Einschnitte bei Kinder- und Jugendarbeit im Programm.

Die Verantwortlichen des Freiburger Zelt-Musik-Festivals, Geschäftsführer Marc Oßwald und Förderkreis-Chef Wolfgang Meier-Rudolph, kritisieren die Landesregierung für die angekündigten Kürzungen der Festivalzuschüsse. Wie die BZ berichtet hatte, kappt das Land die Förderung um ein Drittel auf 60 000 Euro. "Es ist sehr befremdlich, dass die Landesregierung ausgerechnet im Bereich kultureller Bildung kürzt", sagt Oßwald.

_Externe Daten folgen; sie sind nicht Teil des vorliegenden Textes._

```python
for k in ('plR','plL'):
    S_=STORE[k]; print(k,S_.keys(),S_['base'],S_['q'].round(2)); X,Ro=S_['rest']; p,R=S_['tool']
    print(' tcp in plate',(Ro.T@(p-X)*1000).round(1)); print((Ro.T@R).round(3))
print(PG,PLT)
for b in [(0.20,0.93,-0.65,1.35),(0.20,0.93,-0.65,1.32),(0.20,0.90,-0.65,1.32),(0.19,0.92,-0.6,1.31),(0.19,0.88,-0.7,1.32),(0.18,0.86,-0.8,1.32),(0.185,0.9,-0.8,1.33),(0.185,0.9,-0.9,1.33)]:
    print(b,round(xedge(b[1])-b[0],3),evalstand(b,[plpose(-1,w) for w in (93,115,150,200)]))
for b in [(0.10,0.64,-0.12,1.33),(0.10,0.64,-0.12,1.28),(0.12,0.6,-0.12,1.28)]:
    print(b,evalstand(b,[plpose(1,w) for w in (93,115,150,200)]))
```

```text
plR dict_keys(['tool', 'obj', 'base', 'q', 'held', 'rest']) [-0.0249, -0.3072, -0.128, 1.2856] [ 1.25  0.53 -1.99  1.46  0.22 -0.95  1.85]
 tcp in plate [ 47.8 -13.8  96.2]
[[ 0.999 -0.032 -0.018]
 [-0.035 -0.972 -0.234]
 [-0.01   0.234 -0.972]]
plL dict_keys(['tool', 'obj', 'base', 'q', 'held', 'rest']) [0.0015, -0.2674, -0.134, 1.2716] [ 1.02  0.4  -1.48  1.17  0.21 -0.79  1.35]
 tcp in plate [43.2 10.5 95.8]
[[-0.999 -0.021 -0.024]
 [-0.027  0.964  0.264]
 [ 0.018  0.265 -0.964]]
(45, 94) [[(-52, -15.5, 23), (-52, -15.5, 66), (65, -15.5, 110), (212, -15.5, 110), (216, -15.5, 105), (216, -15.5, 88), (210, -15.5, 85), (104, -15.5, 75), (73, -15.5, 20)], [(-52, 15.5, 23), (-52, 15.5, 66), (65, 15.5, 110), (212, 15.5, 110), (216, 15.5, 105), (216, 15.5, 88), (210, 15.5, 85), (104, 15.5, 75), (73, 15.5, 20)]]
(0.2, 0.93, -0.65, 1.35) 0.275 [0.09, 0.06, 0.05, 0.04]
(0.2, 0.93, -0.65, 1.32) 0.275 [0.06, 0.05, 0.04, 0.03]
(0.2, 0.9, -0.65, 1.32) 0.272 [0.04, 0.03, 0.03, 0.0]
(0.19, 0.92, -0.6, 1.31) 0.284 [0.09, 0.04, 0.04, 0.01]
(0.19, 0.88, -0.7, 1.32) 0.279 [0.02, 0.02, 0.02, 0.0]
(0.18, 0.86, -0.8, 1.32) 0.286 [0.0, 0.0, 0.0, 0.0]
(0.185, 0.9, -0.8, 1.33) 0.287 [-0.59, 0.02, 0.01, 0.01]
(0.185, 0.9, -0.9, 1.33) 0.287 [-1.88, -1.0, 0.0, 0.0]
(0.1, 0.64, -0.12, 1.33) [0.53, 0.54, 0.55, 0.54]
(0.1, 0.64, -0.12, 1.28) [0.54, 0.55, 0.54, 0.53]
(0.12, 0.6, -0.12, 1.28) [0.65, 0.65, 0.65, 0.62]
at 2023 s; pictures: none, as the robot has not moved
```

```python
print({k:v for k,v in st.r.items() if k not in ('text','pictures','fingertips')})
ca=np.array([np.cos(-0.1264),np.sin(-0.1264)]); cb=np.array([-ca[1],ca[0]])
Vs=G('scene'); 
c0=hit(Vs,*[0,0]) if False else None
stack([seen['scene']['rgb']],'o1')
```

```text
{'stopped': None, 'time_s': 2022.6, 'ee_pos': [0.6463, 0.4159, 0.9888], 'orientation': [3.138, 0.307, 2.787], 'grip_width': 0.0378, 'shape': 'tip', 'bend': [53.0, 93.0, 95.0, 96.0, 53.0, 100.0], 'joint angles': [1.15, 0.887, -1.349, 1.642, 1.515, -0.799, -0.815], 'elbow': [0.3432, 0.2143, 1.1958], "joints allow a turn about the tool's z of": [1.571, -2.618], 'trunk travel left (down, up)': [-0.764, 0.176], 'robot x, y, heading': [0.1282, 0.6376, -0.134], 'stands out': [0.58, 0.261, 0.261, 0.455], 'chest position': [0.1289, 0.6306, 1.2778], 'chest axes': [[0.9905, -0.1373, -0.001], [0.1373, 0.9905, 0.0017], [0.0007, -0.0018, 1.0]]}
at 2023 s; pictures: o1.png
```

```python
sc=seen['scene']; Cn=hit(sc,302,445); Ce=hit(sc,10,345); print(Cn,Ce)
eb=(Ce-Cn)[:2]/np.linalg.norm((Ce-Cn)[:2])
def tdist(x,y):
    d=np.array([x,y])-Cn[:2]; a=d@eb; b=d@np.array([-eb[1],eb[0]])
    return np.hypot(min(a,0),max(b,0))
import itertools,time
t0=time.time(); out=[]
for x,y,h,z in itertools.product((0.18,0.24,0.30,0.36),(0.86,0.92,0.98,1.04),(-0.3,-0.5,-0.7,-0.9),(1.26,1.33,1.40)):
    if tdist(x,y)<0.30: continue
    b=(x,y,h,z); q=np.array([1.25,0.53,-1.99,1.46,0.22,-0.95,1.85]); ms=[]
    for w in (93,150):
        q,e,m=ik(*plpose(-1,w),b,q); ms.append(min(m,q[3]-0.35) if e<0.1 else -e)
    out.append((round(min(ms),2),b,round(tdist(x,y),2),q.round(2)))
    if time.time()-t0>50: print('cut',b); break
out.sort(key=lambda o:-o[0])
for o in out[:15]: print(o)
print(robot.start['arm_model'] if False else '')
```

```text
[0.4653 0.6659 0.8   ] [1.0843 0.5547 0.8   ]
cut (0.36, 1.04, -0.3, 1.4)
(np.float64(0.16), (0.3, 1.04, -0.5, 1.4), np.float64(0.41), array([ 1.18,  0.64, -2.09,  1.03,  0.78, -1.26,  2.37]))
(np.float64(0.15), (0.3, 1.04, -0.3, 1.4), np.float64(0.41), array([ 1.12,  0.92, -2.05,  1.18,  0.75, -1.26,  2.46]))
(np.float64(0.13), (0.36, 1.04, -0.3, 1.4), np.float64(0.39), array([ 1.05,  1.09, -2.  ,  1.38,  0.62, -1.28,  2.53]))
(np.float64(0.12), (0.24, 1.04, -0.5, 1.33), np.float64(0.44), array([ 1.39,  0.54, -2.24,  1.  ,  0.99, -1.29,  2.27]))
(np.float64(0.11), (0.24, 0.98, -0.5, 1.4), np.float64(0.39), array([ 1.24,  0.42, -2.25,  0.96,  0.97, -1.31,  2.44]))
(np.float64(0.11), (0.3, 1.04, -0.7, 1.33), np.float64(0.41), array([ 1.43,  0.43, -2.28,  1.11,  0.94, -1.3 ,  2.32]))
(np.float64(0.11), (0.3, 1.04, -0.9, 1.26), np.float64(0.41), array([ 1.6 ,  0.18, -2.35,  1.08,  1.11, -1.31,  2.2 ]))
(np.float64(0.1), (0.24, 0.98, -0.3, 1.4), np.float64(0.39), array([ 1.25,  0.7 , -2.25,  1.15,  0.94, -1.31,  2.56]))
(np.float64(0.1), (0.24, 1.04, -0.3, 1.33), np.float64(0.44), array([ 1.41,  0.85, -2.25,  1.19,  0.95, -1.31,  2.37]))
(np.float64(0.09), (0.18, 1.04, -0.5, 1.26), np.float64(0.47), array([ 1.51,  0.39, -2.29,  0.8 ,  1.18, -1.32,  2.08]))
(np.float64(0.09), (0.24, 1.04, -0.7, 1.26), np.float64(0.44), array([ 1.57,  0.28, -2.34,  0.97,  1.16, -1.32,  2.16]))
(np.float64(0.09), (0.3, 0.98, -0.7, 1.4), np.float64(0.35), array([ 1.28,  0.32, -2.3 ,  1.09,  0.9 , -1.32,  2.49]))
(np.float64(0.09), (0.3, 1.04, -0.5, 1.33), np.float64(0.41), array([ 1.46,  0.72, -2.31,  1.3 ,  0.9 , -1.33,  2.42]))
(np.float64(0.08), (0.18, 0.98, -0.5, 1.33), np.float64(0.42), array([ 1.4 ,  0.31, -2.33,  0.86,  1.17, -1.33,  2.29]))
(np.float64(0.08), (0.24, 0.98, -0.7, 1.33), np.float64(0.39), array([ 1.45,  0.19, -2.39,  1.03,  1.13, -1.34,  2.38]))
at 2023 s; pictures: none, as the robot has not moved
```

Die Kürzung betrifft nicht das normale Konzertprogramm, sondern die Kinder- und Jugendarbeit des ZMF. Dazu zählen die Zusammenarbeit mit dem Jugendbildungswerk Freiburg (Nachwuchsband-, Foto- und Kunstworkshops), Trommelworkshops mit Tamburi Mundi, Kooperationen mit Freiburger Schulen bei Poetry Slam-Workshops und vor allem kostenlose Auftritte von jungen Nachwuchsbands, bei denen auf dem diesjährigen ZMF 1500 Kinder und Jugendliche mitgemacht haben. Rund 20 000 Besucher kamen zu den kostenlosen Auftritten. Einen vergleichbaren "Ertrag" an kultureller Bildung der Kinder und Jugendlichen für bisher 76 470 Euro netto (der Rest fließt als Mehrwertsteuer ans Finanzamt) werde das Land andernorts schwerlich finden. Die Zuschusskürzung werde "deutliche Einschnitte bei den Programmen zur Folge haben", was die GmbH und der Förderkreis "zutiefst bedauern".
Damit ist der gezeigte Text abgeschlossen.